Clay Lucas pens quite a harrowing tale in the online pages of the Canberra Times of the exploitation of the workers, few of which spoke any English or German.

Assmont reportedly managed to acquire visas for 30 mechanical engineering technicians and in Hungarian-language contracts promised the hirees around Aus. $30 (€20.75/HUF 6,150) per hour. Instead, none of the Hungarian nationals were qualified to do the jobs for which they’d been ostensibly hired and were paid Aus. $15 per hour for manual labor in the erecting of a warehouse in Sydney for which Assmont had been subcontracted.

In what the Australian Construction Forestry Mining and Energy Union (CFMEU) secretary Dave Noonan called a “blatant ripoff,” the workers were reportedly working up to 66 hours a week while being “systematically bullied” and living in sub-standard housing.

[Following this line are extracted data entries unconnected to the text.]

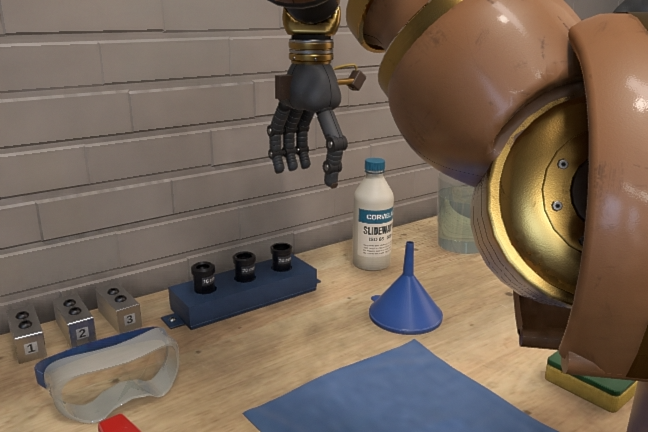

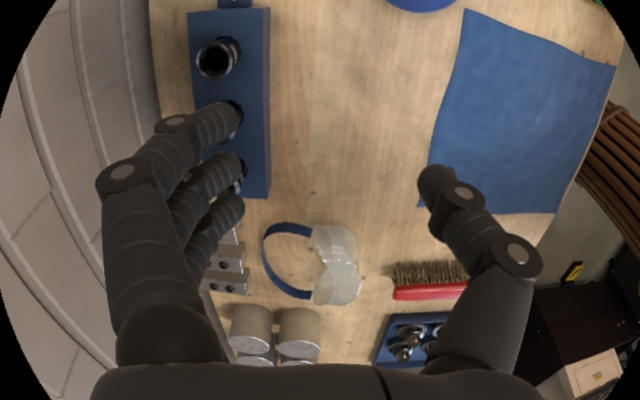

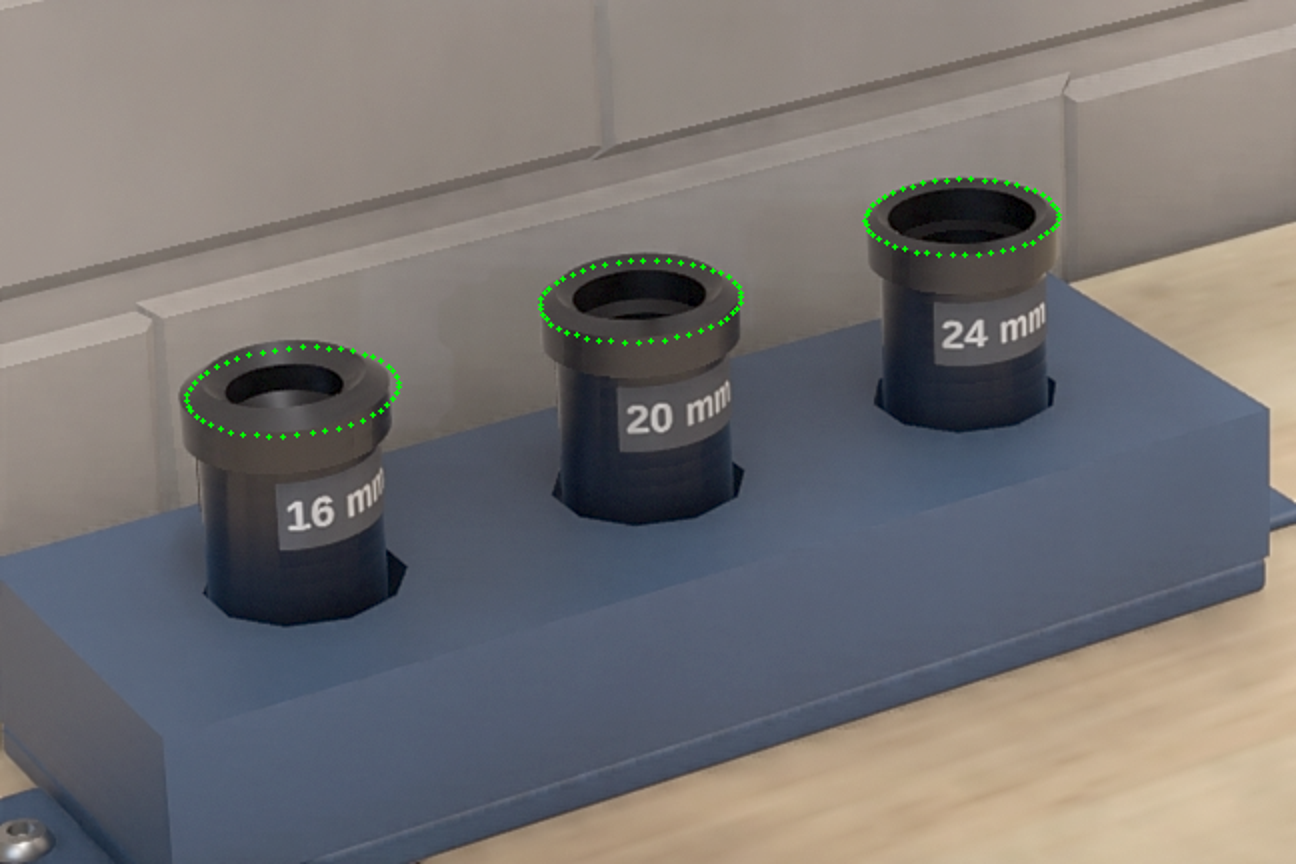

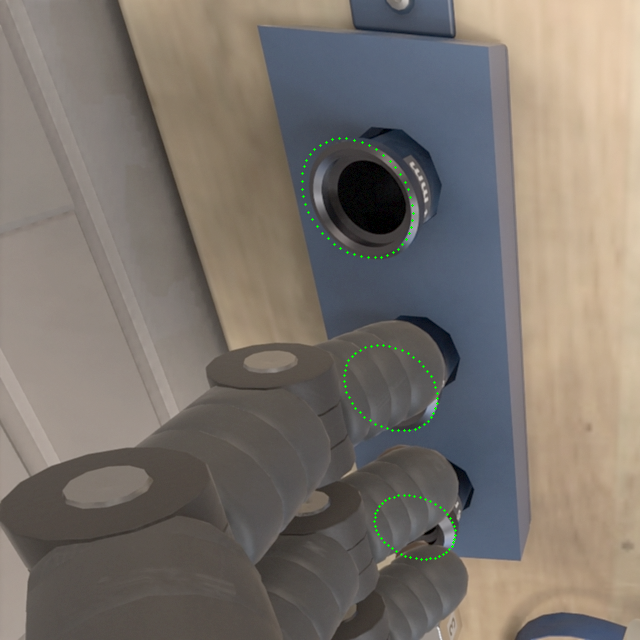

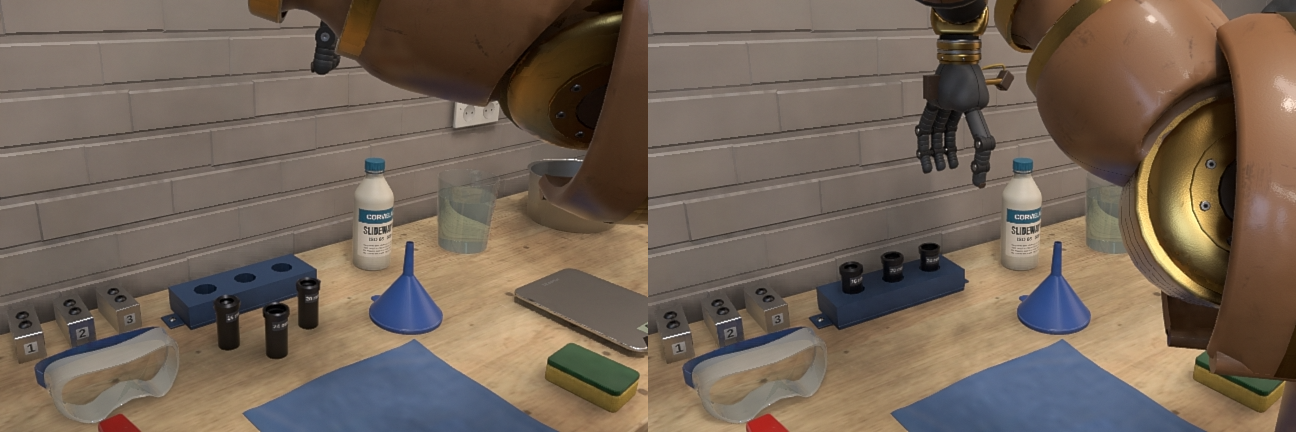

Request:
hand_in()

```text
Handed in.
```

Assmont’s misdeeds have attracted the attention of the national Fair Work Ombudsman and the immigration department in addition to the CFMEU, which has taken on the laborers’ case.
CFMEU reportedly regards the case as a misuse of Australia’s “457 visas,” which allow skilled workers to work in Australia for an approved business for up to four years, but may only earn sponsorship for the visa if a qualifying Australian citizen or resident cannot do the job.